Timothy Ronald Dilaporkan Polisi: Investor Muda Disorot karena Kasus Dugaan Penipuan Kripto
Timothy Ronald Dilaporkan Polisi : Investor Muda Disorot karena Kasus Dugaan Penipuan Kripto-@viralindulu-X
Keduanya dilaporkan atas dugaan pelanggaran Undang-undang Informasi dan Transaksi Elektronik, Undang-undang Transfer Dana, serta beberapa pasal dalam Kitab Undang-undang Hukum Pidana.
Informasi mengenai laporan ini juga beredar di media sosial.
Melalui unggahan akun Instagram @skyholic888, disebutkan bahwa laporan tersebut dilayangkan oleh sejumlah anggota Akademi Crypto, sebuah komunitas yang didirikan Timothy Ronald bersama Kalimasada.
Dalam unggahan itu, Timothy dan rekannya dituding mengajak para anggota berinvestasi di sejumlah aset kripto yang diduga digunakan untuk kepentingan pribadi.
Akun tersebut mengklaim jumlah korban mencapai sekitar 3.500 orang dengan estimasi kerugian lebih dari Rp200 miliar.
Disebutkan pula bahwa sebagian korban sempat merasa takut untuk melapor karena adanya dugaan ancaman.
Namun, para korban akhirnya membentuk kelompok dan secara bersama-sama mendatangi pihak kepolisian.

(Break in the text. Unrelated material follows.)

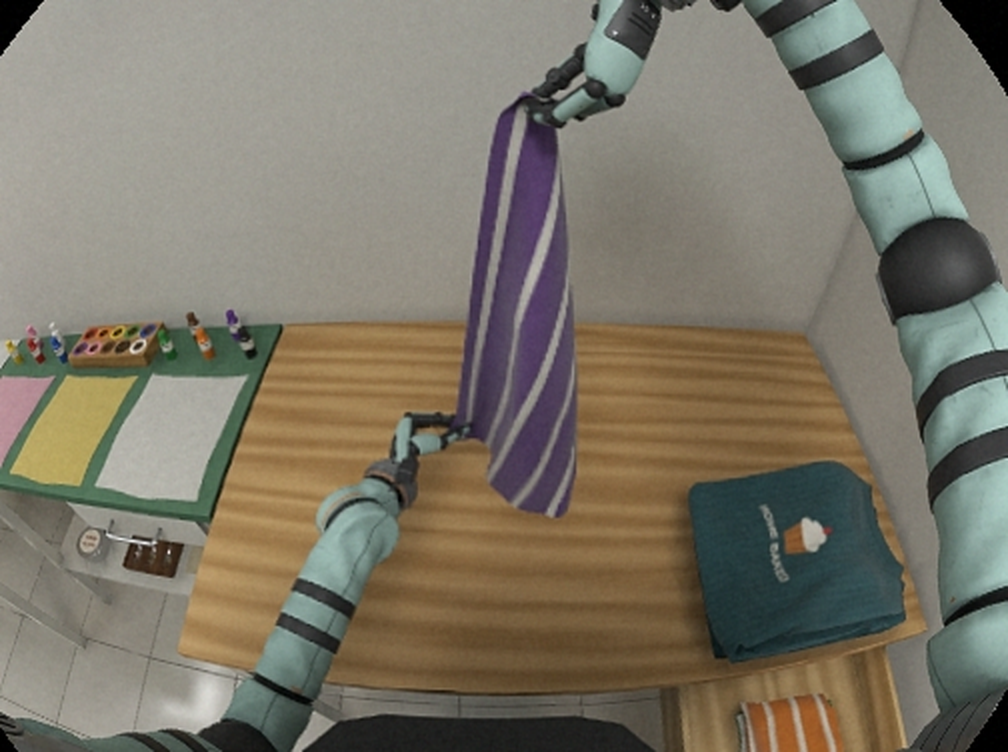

Unggahan itu juga menyertakan foto lembar laporan resmi dari Polda Metro Jaya sebagai bukti.
Sebelum kasus ini mencuat, Timothy Ronald dikenal luas sebagai investor muda yang aktif di pasar modal.

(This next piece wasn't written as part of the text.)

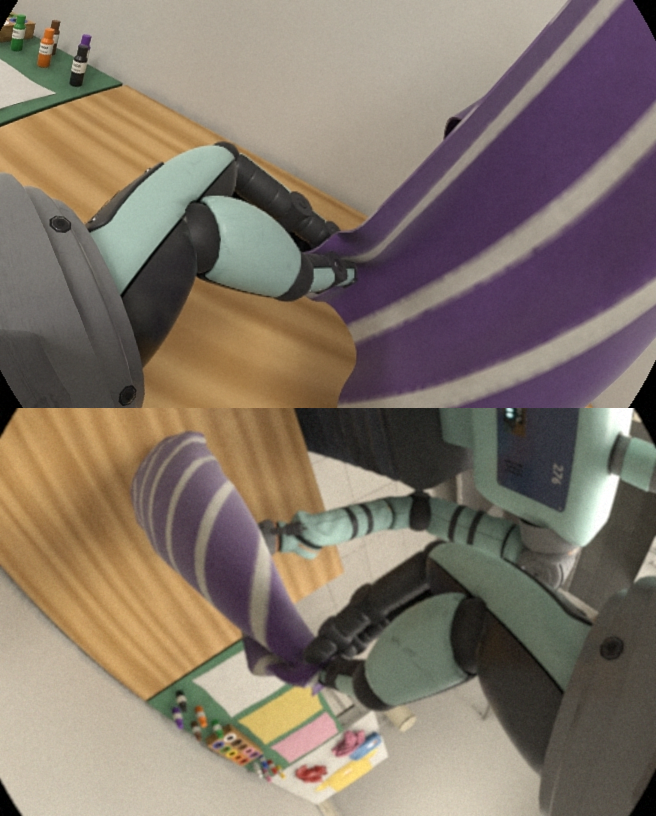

Namanya sempat menjadi perbincangan setelah diketahui membeli sekitar 11 juta lembar saham PT Bank Central Asia Tbk (BBCA).
Langkah tersebut membuatnya dijuluki oleh sebagian pihak sebagai “The Next Warren Buffett Indonesia”.
“Investasi bukan hanya soal mengejar keuntungan cepat. Bagi saya, Investasi adalah tentang kesabaran dan disiplin jangka panjang. Jika hasilnya keuntungan, maka itu buah dari prinsip yang dijalankan konsisten,” kata Timothy, dikutip dari Antara, Rabu 27 Agustus 2025.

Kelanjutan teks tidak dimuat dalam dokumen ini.